Missing the target: pressure mounts for digital tax rethink with small firms caught in crossfire
Burden of the levy failing to fall on tech giants as intended, write Hannah Boland and Michael Cogley
At the start of April, much of the nation’s focus was elsewhere. Talk centred around “flattening the curve” and social distancing, companies were transitioning vast numbers of staff out of the office and scores of others were being placed on furlough. In the midst of all this, a landmark moment almost passed by unnoticed. A sweeping new tax on tech giants, which had been years in the making, finally came into force in the UK.
The initial remit of the tax, from then-chancellor Philip Hammond, had been clear. It was “designed to ensure it is the established tech giants rather than the technology start-ups which shoulder the burden”. Yet now, almost two years after plans for a tech tax were first mooted and months after it was introduced, it appears the burden will fall elsewhere. In the past few weeks, first Amazon, then Google and now Apple have confirmed they will be passing the costs of the 2pc tax on to those using their sites to sell goods or run adverts.
The Treasury will still be collecting as much as £500m every year from the tax, which applies to social media firms, search engines and what are deemed “marketplaces”, which facilitate sales between two parties.
The difference is, that cash won’t be coming from the tech companies. It will be coming from the small businesses who sell over Amazon’s marketplace, the advertisers who pay to have their ads appear on Google, or the app developers who use Apple’s App Store to reach customers.
Richard Murphy, Tax Research UK founder, says this will be the “easiest tax on Earth to pass on”, as the tech giants like Facebook, Google and Twitter are “effectively monopoly suppliers”.
“The reality is those platforms are unique and they can therefore pass the cost on if someone wants to advertise with them,” he says.
This stems from the fact the tax is on revenue, instead of profit. “This is essentially a sales tax levied on top of
VAT on these companies and what we know about this form of sales tax is that it’s passed straight on to the consumer,” Murphy says.
Air passenger duty, for example, is a tax on airlines and not passengers, but it is determined by the passenger and is therefore passed on by the airline as part of the overall price. “We’ll see something very similar in the DST [digital services tax] in that it will be included as an extra cost for the buyer or seller,” says Chris Sanger, head of tax at EY.
Tech firms have never shied away from plans to pass on the tax. In consultation documents from 2018, the Government noted that “a number of respondents raised concerns about revenue-based taxes, regardless of exact design”.

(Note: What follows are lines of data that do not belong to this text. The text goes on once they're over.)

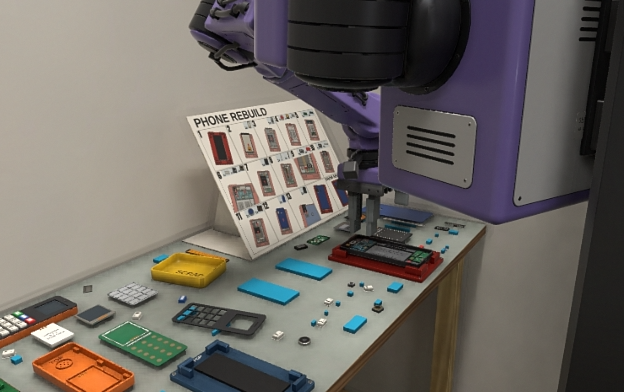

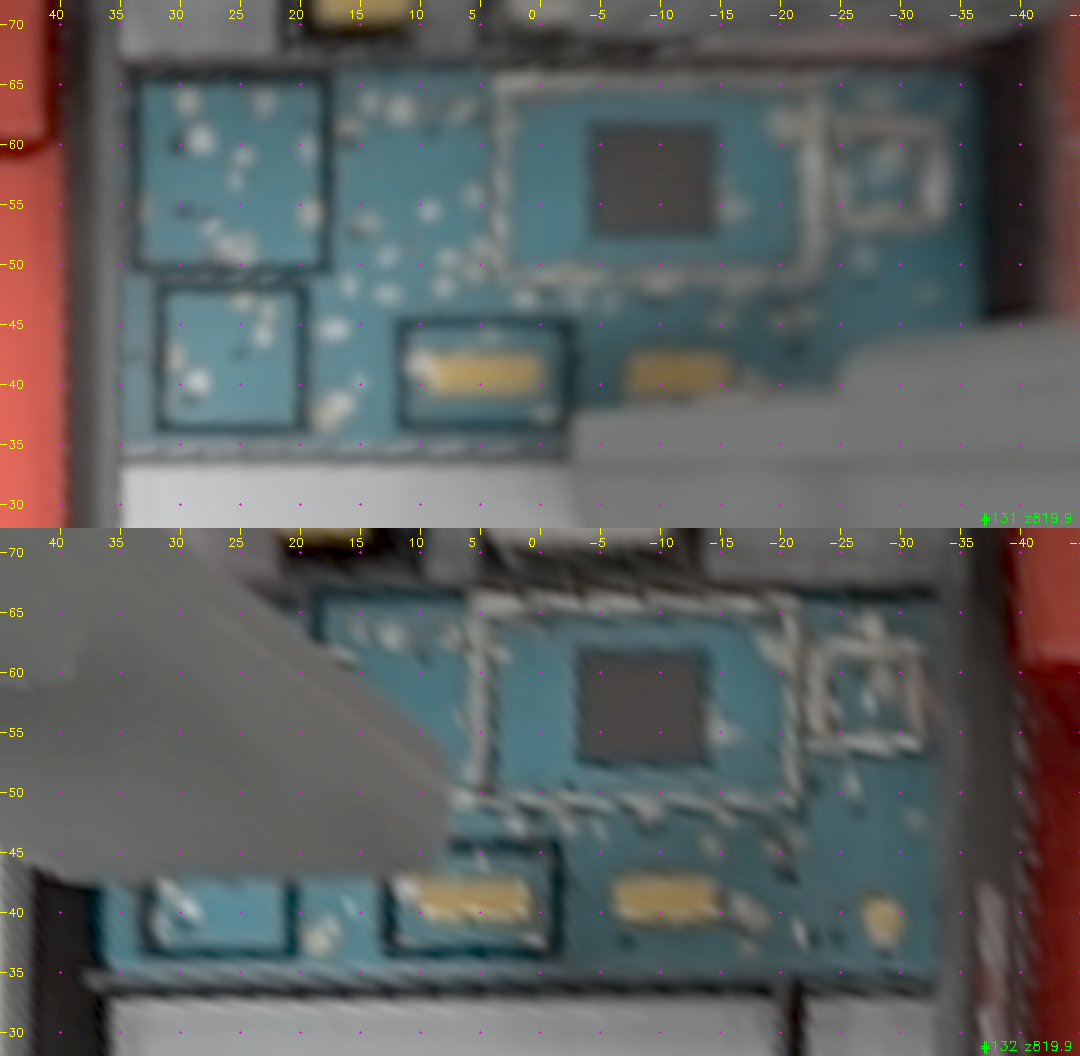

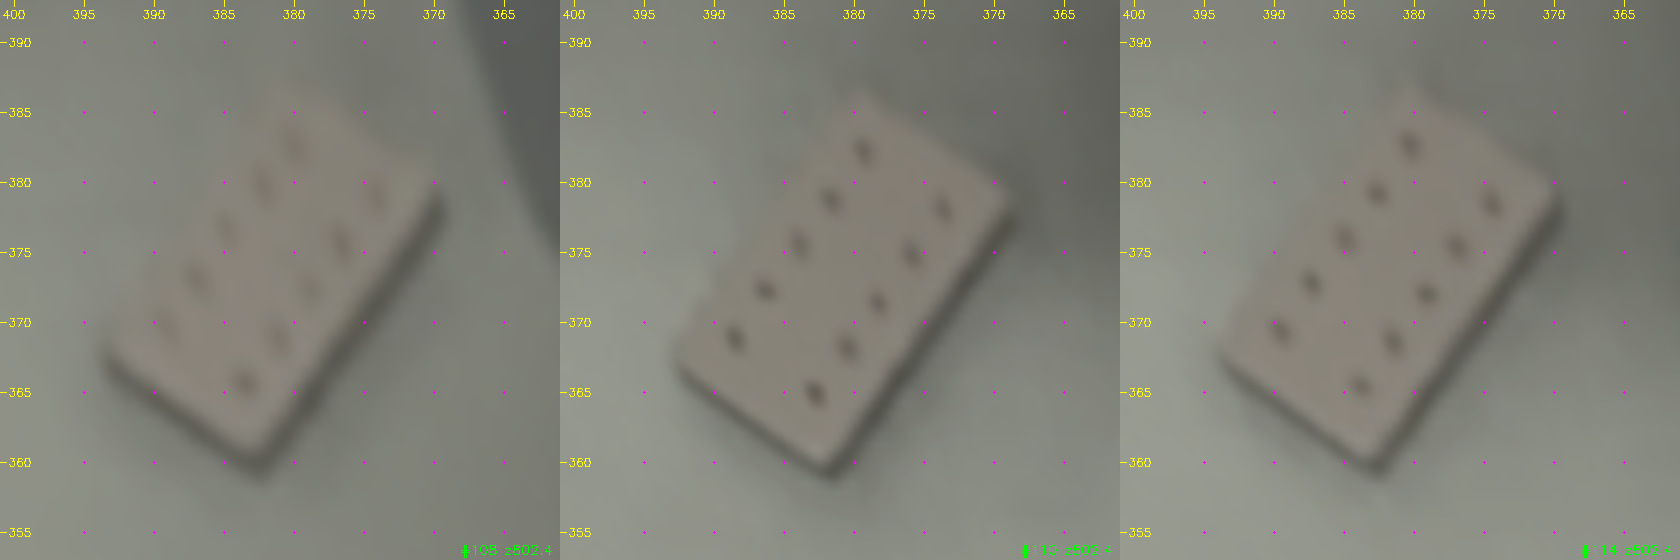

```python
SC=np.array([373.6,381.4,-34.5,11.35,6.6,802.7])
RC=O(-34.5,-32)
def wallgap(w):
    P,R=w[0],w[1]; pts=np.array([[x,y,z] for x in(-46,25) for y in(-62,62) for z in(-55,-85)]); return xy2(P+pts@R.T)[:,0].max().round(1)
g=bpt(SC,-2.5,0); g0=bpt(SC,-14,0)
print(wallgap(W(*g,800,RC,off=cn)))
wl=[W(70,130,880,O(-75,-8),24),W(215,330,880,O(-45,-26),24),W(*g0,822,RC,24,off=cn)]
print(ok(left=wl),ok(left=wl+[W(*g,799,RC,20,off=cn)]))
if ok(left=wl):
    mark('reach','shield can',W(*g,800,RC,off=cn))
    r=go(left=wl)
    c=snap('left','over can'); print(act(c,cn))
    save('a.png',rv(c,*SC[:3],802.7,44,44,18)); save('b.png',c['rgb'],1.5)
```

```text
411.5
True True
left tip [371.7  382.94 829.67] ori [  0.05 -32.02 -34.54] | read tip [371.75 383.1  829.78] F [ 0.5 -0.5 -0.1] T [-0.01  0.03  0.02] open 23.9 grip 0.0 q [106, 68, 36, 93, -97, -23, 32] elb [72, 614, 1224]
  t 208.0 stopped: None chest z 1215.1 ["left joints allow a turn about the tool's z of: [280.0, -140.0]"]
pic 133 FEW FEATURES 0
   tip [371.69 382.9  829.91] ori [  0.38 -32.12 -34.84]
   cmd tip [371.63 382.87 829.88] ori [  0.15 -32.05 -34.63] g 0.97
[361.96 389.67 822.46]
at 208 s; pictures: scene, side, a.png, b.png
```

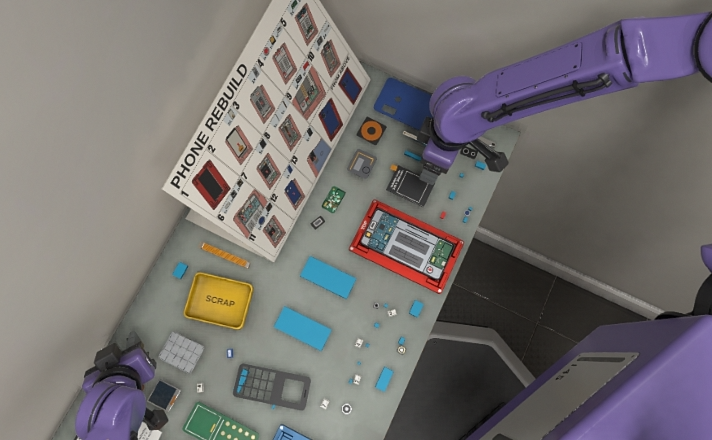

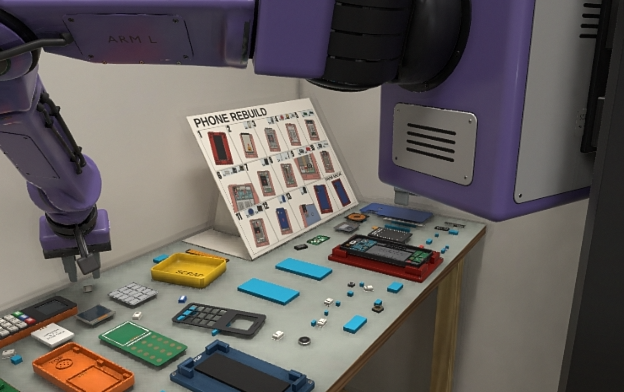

“This included noting that revenue-based taxes can generate high effective rates of tax on profits, risked being economically distortive or could be passed on in prices to other businesses and consumers.”
Amazon, too, said it warned the Treasury of such a scenario. “As we’ve previously indicated, the way that the Government has designed the digital services tax will directly impact the businesses that use our services,” a spokesman for the retailer said.
The fact that this outcome is now playing out in the public eye could, however, pile pressure on the Treasury for a rethink.
“It beggars belief that the vast majority of the Big Tech giants subject to the new digital services tax are shirking their responsibilities and passing the buck on to customers or smaller businesses,” MP Dame Margaret Hodge says.
“At a time when more and more money is being spent online, these huge digital corporations should pay the new levy themselves.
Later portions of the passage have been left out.